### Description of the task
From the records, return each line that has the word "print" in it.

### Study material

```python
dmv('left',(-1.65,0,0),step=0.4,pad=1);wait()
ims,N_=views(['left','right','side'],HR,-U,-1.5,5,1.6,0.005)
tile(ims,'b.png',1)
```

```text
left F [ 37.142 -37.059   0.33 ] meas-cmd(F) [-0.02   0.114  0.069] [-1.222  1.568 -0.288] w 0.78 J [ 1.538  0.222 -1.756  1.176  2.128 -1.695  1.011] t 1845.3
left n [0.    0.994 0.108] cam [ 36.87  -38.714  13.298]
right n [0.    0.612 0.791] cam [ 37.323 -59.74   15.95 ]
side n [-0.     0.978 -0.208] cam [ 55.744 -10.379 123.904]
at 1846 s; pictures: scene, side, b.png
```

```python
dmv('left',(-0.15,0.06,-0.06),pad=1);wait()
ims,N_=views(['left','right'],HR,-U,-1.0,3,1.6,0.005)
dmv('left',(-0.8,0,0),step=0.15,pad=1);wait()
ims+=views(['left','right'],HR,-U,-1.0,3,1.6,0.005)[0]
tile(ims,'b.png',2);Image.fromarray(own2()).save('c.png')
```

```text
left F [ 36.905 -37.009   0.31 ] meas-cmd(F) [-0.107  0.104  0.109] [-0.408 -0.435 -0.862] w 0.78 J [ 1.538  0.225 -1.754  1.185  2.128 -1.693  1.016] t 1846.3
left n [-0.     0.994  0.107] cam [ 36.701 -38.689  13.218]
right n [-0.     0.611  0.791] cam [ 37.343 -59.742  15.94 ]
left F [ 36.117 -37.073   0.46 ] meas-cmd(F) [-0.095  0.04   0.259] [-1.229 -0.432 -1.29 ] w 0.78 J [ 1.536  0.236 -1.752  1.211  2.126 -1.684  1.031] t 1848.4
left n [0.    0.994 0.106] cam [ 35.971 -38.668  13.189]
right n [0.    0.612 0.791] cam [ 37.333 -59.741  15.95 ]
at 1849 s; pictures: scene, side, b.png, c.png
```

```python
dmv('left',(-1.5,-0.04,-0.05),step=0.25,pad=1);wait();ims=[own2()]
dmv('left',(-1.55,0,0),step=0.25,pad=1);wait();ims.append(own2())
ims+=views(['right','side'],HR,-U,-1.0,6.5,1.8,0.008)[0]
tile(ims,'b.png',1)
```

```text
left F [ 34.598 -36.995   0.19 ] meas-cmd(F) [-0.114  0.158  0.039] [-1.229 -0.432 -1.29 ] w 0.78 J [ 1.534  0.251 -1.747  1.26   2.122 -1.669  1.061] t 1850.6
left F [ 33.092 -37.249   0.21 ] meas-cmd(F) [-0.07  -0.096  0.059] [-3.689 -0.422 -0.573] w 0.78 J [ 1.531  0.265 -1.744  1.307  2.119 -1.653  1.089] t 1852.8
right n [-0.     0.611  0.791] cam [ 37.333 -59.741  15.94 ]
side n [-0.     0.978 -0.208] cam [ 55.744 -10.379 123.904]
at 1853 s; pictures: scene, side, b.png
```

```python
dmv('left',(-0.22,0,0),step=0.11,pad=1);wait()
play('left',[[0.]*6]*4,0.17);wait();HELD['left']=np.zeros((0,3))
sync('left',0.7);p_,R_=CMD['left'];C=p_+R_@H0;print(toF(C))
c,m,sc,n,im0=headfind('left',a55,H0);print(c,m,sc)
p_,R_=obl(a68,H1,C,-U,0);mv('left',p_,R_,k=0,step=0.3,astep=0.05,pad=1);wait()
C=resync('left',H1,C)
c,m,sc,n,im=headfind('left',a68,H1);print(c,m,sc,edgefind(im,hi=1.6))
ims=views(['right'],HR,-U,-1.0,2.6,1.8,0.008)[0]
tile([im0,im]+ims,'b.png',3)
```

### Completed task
sync('left',0.7);p_,R_=CMD['left'];C=p_+R_@H0;print(toF(C))
c,m,sc,n,im0=headfind('left',a55,H0);print(c,m,sc)
c,m,sc,n,im=headfind('left',a68,H1);print(c,m,sc,edgefind(im,hi=1.6))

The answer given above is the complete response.